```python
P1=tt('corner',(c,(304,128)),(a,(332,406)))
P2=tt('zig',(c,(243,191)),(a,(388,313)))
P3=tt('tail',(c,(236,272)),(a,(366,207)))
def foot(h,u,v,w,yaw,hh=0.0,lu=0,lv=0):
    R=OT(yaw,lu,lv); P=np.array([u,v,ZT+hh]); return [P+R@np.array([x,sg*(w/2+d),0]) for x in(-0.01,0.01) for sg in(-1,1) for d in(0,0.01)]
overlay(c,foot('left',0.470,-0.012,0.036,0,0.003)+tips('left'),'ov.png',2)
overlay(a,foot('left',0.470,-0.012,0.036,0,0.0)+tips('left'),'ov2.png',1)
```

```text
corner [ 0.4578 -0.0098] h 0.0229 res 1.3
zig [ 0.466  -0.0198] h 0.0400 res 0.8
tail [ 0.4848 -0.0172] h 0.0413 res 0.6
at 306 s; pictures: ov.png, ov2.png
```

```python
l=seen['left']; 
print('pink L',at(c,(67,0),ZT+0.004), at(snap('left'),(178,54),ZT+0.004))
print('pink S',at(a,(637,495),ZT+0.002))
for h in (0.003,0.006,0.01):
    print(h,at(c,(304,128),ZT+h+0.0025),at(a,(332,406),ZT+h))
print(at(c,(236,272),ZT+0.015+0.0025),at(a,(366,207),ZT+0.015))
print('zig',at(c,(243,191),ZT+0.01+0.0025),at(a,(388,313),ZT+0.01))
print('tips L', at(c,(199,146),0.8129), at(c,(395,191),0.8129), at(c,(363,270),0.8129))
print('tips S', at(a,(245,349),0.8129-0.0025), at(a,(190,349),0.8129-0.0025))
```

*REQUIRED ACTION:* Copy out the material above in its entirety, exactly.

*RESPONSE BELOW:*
```python
P1=tt('corner',(c,(304,128)),(a,(332,406)))
P2=tt('zig',(c,(243,191)),(a,(388,313)))
P3=tt('tail',(c,(236,272)),(a,(366,207)))
def foot(h,u,v,w,yaw,hh=0.0,lu=0,lv=0):
    R=OT(yaw,lu,lv); P=np.array([u,v,ZT+hh]); return [P+R@np.array([x,sg*(w/2+d),0]) for x in(-0.01,0.01) for sg in(-1,1) for d in(0,0.01)]
overlay(c,foot('left',0.470,-0.012,0.036,0,0.003)+tips('left'),'ov.png',2)
overlay(a,foot('left',0.470,-0.012,0.036,0,0.0)+tips('left'),'ov2.png',1)
```

```text
corner [ 0.4578 -0.0098] h 0.0229 res 1.3
zig [ 0.466  -0.0198] h 0.0400 res 0.8
tail [ 0.4848 -0.0172] h 0.0413 res 0.6
at 306 s; pictures: ov.png, ov2.png
```

```python
l=seen['left']; 
print('pink L',at(c,(67,0),ZT+0.004), at(snap('left'),(178,54),ZT+0.004))
print('pink S',at(a,(637,495),ZT+0.002))
for h in (0.003,0.006,0.01):
    print(h,at(c,(304,128),ZT+h+0.0025),at(a,(332,406),ZT+h))
print(at(c,(236,272),ZT+0.015+0.0025),at(a,(366,207),ZT+0.015))
print('zig',at(c,(243,191),ZT+0.01+0.0025),at(a,(388,313),ZT+0.01))
print('tips L', at(c,(199,146),0.8129), at(c,(395,191),0.8129), at(c,(363,270),0.8129))
print('tips S', at(a,(245,349),0.8129-0.0025), at(a,(190,349),0.8129-0.0025))
```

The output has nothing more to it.